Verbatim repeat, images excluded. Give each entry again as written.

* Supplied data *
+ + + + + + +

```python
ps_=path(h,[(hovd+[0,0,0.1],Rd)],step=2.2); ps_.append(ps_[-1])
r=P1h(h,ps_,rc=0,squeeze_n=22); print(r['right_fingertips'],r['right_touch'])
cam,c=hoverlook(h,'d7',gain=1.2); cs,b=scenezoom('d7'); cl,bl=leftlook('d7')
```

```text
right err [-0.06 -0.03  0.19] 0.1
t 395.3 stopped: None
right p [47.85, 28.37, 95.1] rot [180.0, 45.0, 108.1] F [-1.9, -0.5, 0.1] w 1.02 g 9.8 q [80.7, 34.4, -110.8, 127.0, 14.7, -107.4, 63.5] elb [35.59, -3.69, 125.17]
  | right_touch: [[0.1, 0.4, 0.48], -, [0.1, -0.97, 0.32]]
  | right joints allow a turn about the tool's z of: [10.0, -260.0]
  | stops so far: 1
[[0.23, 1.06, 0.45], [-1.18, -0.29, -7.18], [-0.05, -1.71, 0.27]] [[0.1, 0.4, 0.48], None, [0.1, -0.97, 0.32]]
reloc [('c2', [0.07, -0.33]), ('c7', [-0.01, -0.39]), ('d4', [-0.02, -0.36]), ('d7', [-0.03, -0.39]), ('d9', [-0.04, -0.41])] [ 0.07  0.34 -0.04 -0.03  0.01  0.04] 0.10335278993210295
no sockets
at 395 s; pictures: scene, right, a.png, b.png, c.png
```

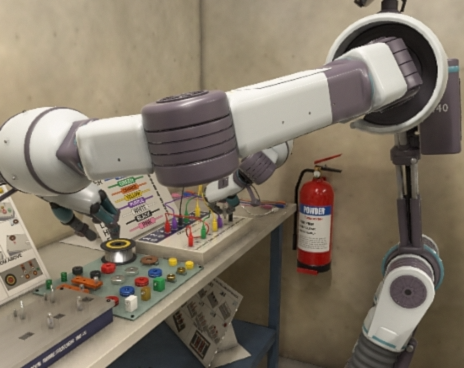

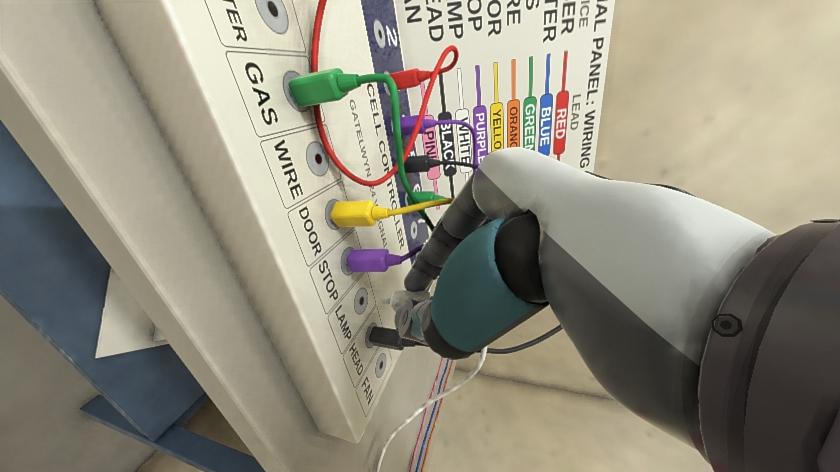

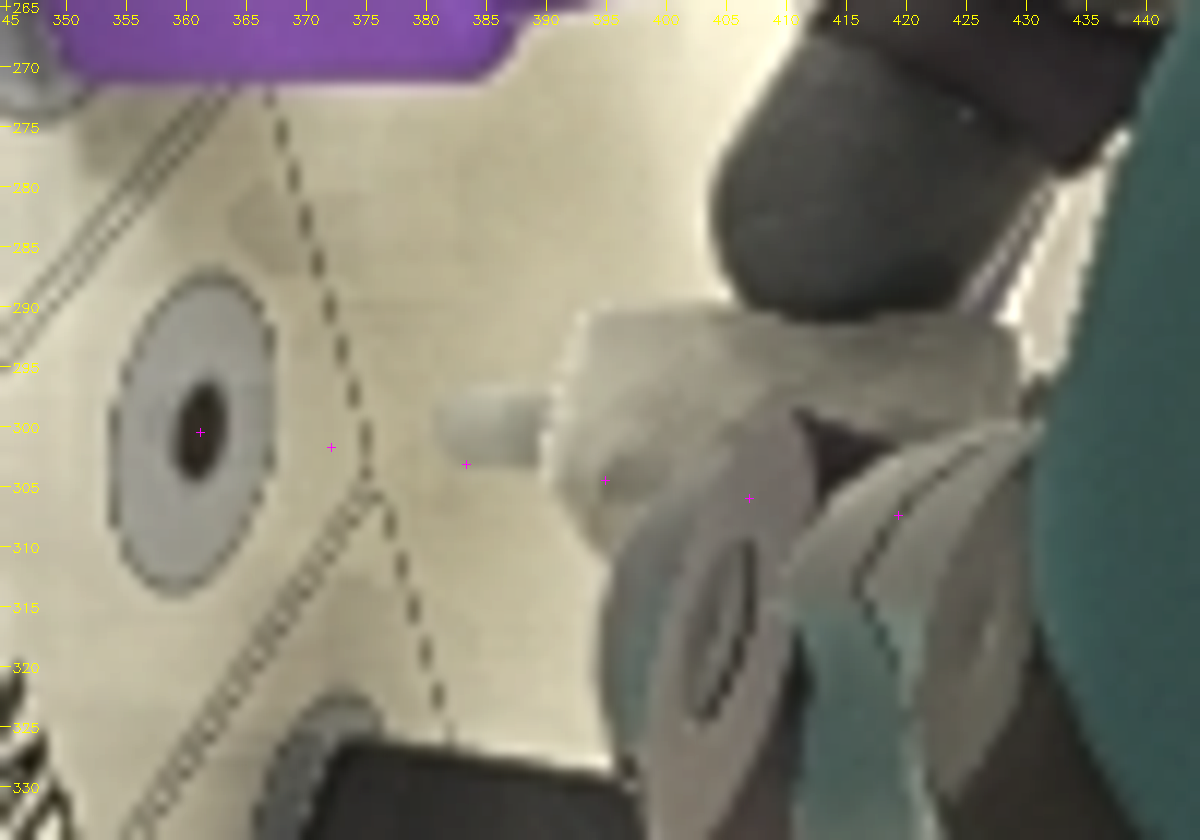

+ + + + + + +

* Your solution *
```python
ps_=path(h,[(hovd+[0,0,0.1],Rd)],step=2.2); ps_.append(ps_[-1])
r=P1h(h,ps_,rc=0,squeeze_n=22); print(r['right_fingertips'],r['right_touch'])
cam,c=hoverlook(h,'d7',gain=1.2); cs,b=scenezoom('d7'); cl,bl=leftlook('d7')
```

```text
right err [-0.06 -0.03  0.19] 0.1
t 395.3 stopped: None
right p [47.85, 28.37, 95.1] rot [180.0, 45.0, 108.1] F [-1.9, -0.5, 0.1] w 1.02 g 9.8 q [80.7, 34.4, -110.8, 127.0, 14.7, -107.4, 63.5] elb [35.59, -3.69, 125.17]
  | right_touch: [[0.1, 0.4, 0.48], -, [0.1, -0.97, 0.32]]
  | right joints allow a turn about the tool's z of: [10.0, -260.0]
  | stops so far: 1
[[0.23, 1.06, 0.45], [-1.18, -0.29, -7.18], [-0.05, -1.71, 0.27]] [[0.1, 0.4, 0.48], None, [0.1, -0.97, 0.32]]
reloc [('c2', [0.07, -0.33]), ('c7', [-0.01, -0.39]), ('d4', [-0.02, -0.36]), ('d7', [-0.03, -0.39]), ('d9', [-0.04, -0.41])] [ 0.07  0.34 -0.04 -0.03  0.01  0.04] 0.10335278993210295
no sockets
at 395 s; pictures: scene, right, a.png, b.png, c.png
```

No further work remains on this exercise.